The Effect of Antibody on the Induction of Tolerance to Human γ-Globulin in Icr Albino Mice

Abstract

Summary Tolerance to human γ-globulin (HGG) was achieved in neonate and adult random-bred ICR mice following a single intraperitoneal injection of 1 to 10 mg of HGG. The duration of tolerance depended on the amount injected and the age of the animal at the time of injection. Antibody production occurred at times, following antigenic challenge, when detectable amounts of antigen were still present in the serum of the once tolerant animals. Following recovery from unresponsiveness the initial antibody response had the characteristics of a primary response and antibody levels of the once tolerant mice remained lower than those of immunized mice for several months. Spontaneous antibody production (without prior antigenic challenge) was only rarely observed and it was always transient. Antiserum had an effect on hastening the loss of tolerance of an older group of adult tolerant mice, but it did not enhance the immune response of younger mice. When small amounts of high-titered antiserum were administered to neonate tolerant mice at birth, it affected the induction of tolerance, and antibody levels of these mice were higher than those of tolerant mice not injected with antibody.
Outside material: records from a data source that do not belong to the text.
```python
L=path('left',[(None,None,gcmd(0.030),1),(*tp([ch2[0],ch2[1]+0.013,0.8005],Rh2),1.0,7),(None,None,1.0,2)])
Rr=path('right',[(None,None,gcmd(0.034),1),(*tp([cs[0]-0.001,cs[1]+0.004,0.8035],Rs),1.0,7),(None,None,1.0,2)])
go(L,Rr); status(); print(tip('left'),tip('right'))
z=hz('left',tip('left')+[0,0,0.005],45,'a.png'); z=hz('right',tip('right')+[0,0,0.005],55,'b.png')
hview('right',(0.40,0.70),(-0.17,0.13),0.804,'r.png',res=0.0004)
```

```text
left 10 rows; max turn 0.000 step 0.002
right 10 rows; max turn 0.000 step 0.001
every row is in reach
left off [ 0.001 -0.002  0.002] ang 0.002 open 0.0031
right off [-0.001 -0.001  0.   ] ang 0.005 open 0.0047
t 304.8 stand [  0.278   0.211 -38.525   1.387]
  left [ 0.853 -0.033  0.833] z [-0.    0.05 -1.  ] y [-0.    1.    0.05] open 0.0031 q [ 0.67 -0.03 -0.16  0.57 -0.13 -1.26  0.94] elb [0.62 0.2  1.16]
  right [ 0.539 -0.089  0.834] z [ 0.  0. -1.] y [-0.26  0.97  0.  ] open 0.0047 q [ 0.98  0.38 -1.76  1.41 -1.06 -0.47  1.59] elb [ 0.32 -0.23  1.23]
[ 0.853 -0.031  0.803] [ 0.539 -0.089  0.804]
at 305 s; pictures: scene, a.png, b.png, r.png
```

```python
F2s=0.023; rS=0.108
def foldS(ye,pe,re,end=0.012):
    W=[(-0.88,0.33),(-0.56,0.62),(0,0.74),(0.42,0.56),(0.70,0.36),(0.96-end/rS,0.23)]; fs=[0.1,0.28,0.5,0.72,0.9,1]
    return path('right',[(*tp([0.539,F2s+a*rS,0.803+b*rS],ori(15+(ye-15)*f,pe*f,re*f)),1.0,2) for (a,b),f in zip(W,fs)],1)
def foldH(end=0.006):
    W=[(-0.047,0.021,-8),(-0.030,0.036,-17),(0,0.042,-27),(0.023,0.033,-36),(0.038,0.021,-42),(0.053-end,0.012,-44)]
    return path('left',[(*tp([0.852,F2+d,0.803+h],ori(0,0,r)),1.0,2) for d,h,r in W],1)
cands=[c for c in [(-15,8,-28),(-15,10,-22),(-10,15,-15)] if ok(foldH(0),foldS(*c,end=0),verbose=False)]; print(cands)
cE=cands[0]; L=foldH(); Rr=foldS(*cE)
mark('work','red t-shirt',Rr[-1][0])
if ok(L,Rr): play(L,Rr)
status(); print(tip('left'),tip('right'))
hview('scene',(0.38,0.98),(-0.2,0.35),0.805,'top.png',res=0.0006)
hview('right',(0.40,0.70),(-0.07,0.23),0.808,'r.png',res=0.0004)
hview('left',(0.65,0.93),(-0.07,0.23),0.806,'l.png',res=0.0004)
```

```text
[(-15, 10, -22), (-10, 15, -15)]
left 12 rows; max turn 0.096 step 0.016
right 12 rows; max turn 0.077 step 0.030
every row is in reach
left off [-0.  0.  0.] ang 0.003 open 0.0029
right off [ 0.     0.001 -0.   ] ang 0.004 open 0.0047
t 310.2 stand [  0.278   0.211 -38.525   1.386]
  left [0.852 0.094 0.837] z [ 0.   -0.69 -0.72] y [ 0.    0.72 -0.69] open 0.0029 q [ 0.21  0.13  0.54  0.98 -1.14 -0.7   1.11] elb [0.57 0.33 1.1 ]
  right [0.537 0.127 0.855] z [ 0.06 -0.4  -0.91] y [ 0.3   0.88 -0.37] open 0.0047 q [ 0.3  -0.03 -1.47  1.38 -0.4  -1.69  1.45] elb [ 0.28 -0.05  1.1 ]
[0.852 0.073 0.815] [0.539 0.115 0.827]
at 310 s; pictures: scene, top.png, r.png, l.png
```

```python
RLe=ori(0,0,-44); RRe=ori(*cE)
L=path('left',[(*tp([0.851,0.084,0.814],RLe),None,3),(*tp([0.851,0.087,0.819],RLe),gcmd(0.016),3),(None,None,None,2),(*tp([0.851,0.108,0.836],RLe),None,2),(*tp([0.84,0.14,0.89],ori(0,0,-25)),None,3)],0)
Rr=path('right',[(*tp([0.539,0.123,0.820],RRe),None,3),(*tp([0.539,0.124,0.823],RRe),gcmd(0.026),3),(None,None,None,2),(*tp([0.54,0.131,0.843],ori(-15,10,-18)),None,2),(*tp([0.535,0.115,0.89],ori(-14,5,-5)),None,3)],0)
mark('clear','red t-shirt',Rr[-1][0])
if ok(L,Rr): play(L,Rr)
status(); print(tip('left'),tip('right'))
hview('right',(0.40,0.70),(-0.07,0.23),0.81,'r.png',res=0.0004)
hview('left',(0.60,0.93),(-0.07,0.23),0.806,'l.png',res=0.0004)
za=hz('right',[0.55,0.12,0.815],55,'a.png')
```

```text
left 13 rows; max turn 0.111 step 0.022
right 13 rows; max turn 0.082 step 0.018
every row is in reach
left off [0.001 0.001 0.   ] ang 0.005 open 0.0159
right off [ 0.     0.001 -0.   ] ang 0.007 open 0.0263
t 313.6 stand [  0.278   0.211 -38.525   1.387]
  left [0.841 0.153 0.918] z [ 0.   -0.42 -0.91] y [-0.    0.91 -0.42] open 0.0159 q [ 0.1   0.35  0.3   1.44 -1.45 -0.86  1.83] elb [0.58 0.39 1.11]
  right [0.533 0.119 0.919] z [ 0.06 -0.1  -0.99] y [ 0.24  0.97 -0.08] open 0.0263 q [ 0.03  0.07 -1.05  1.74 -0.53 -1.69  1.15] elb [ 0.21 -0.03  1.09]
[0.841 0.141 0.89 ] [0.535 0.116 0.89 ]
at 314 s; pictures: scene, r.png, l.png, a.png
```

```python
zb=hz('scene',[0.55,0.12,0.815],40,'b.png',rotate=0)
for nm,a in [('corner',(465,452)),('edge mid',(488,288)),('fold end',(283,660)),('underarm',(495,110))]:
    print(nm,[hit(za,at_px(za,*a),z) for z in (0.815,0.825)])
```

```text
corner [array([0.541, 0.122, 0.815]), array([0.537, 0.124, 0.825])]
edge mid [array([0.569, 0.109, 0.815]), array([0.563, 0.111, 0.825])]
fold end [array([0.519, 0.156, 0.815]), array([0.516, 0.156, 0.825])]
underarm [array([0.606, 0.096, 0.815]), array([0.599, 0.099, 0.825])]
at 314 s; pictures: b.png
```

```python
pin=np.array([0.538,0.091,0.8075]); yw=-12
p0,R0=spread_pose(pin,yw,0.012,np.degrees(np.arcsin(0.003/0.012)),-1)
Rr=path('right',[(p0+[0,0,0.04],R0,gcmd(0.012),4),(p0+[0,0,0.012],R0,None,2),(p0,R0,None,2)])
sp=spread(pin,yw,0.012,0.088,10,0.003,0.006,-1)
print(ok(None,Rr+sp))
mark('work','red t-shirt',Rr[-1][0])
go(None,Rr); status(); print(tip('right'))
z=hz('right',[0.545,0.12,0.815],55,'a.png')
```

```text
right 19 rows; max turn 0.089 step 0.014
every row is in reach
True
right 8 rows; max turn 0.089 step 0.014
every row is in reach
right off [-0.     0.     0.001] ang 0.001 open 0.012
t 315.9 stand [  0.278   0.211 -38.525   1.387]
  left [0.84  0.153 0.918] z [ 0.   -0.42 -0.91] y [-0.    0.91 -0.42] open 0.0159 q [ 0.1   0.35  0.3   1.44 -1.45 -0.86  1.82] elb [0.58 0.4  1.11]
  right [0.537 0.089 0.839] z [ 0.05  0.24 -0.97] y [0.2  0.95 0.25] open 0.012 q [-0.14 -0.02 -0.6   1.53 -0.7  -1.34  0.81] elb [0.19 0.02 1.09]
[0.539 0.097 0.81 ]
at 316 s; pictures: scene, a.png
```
There was no effect on neonate tolerant mice when antiserum was administered during the tolerant state up to the time of recovery. Since antibody levels were comparable in both the serum and the ascites fluid (obtained by the injection of sarcoma 37 tumor cells), ascites fluid served as the source of antibody. No precipitating antibody was formed by either immunized mice or those which had lost tolerance. Hence, all antibody levels were tested by the passive tanned cell hemagglutination method.